Unfortunately, it is beginning to look as though THE will not only use much the same method as last time but will apply normalisation to other indicators as well.
But what about the other performance indicators used to compare institutions? Our rankings examine the amount of research income a university attracts and the number of PhDs it awards. For 2011-12, they will also look at the number of papers a university has published that are co-authored by an international colleague.
Don’t subject factors come into play here, too? Shouldn’t these also be normalised? We think so. So I am pleased to confirm that for the 2011-12 World University Rankings, Times Higher Education will introduce subject normalisation to a range of other ranking indicators.
This is proving very challenging. It makes huge additional demands on the data analysts at Thomson Reuters and, of course, on the institutions themselves, which have had to provide more and richer data for the rankings project. But we are committed to constantly improving and refining our methodology, and these latest steps to normalise more indicators evidence our desire to provide the most comprehensive and rigorous tables we can.
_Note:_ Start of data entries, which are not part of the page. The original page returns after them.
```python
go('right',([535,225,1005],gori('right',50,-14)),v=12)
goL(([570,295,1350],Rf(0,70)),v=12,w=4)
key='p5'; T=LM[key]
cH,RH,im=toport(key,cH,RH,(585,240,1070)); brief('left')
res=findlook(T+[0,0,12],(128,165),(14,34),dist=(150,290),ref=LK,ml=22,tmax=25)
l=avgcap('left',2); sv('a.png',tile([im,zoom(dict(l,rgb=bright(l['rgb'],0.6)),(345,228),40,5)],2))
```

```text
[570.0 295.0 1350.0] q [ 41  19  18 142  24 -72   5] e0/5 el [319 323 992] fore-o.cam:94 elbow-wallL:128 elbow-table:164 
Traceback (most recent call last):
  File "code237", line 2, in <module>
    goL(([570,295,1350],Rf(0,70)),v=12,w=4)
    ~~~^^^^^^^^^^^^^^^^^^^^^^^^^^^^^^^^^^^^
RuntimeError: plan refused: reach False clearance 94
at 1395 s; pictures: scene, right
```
What this might mean is that universities that spend modest amounts of money in fields where little money is usually spent would get a huge score. So what would happen if an eccentric millionaire left millions to establish a lavishly funded research chair in continental philosophy at Middlesex University? There are no doubt precautions that Thomson Reuters could take but will they? The El Naschie business does not inspire very much confidence that they will.
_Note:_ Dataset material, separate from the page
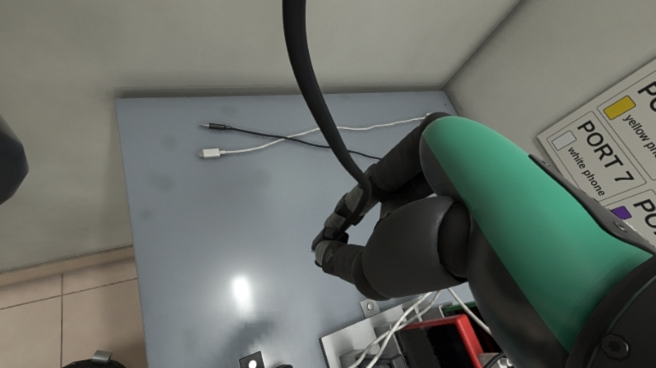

The reception of the 2010 THE WUR rankings suggests that the many in the academic world have doubts about the wisdom of using normalised citation data without considering the potential for gaming or statistical anomalies. But the problem may run deeper and involve citations as such. QS, THE 's rival and former partner, have produced a series of subject rankings based on data from 2010. The overall results for each subject are based on varying combinations of the scores for academic opinion, employer opinion and citations per paper (not per faculty as in the general rankings).
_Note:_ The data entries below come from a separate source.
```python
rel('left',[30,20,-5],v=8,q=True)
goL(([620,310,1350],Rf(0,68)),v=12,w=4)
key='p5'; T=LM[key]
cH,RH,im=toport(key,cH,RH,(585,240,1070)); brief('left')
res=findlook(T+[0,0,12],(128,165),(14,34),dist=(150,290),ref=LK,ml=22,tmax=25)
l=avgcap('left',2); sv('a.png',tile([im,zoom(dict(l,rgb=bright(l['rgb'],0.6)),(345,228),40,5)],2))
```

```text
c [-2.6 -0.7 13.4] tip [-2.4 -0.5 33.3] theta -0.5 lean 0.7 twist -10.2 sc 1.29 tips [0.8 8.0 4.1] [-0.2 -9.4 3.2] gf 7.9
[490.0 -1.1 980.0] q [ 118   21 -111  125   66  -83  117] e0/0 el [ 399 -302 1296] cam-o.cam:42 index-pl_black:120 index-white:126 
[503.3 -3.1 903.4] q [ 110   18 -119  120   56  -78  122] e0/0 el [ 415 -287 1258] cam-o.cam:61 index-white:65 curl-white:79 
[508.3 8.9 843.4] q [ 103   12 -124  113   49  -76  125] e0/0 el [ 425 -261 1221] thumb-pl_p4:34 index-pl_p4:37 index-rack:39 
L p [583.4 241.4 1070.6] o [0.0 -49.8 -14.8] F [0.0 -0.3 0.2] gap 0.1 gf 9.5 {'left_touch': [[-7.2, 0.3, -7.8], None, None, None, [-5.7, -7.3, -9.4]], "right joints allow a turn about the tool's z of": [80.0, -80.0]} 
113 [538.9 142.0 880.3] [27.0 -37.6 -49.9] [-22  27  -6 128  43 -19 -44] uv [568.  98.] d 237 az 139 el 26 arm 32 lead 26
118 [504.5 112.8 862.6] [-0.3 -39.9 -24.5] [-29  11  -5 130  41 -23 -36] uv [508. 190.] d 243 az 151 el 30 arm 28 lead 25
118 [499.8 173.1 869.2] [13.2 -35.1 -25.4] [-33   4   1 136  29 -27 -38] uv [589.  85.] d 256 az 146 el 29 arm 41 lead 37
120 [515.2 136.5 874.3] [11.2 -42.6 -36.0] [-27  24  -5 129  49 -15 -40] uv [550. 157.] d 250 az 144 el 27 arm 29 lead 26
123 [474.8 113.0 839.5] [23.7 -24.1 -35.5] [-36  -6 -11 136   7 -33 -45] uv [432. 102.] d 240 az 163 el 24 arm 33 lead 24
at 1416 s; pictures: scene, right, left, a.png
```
The results are interesting. Looking at citations per paper alone we see that Boston College and Munich are jointly first in Sociology. Rutgers is third for politics and international studies. MIT is third for philosophy (presumably Chomsky and co). Stellenbosch is first for Geography and Area studies. Padua is first for linguistics. Tokyo Metropolitan University is second for biological sciences and Arizona State University first.
Pockets of excellence or statistical anomalies? These results may not be quite as incredible as Alexandria in the THE rankings but they are not a very good advertisement for the validity of citations as a measure of research excellence.
It appears that THE have not made their minds up yet. There is still time to produce a believable and rigorous ranking system. But whatever happens, it is unlikely that citations, normalized or unnormalized, will continue to be the unquestionable gold standard of academic and scientific research.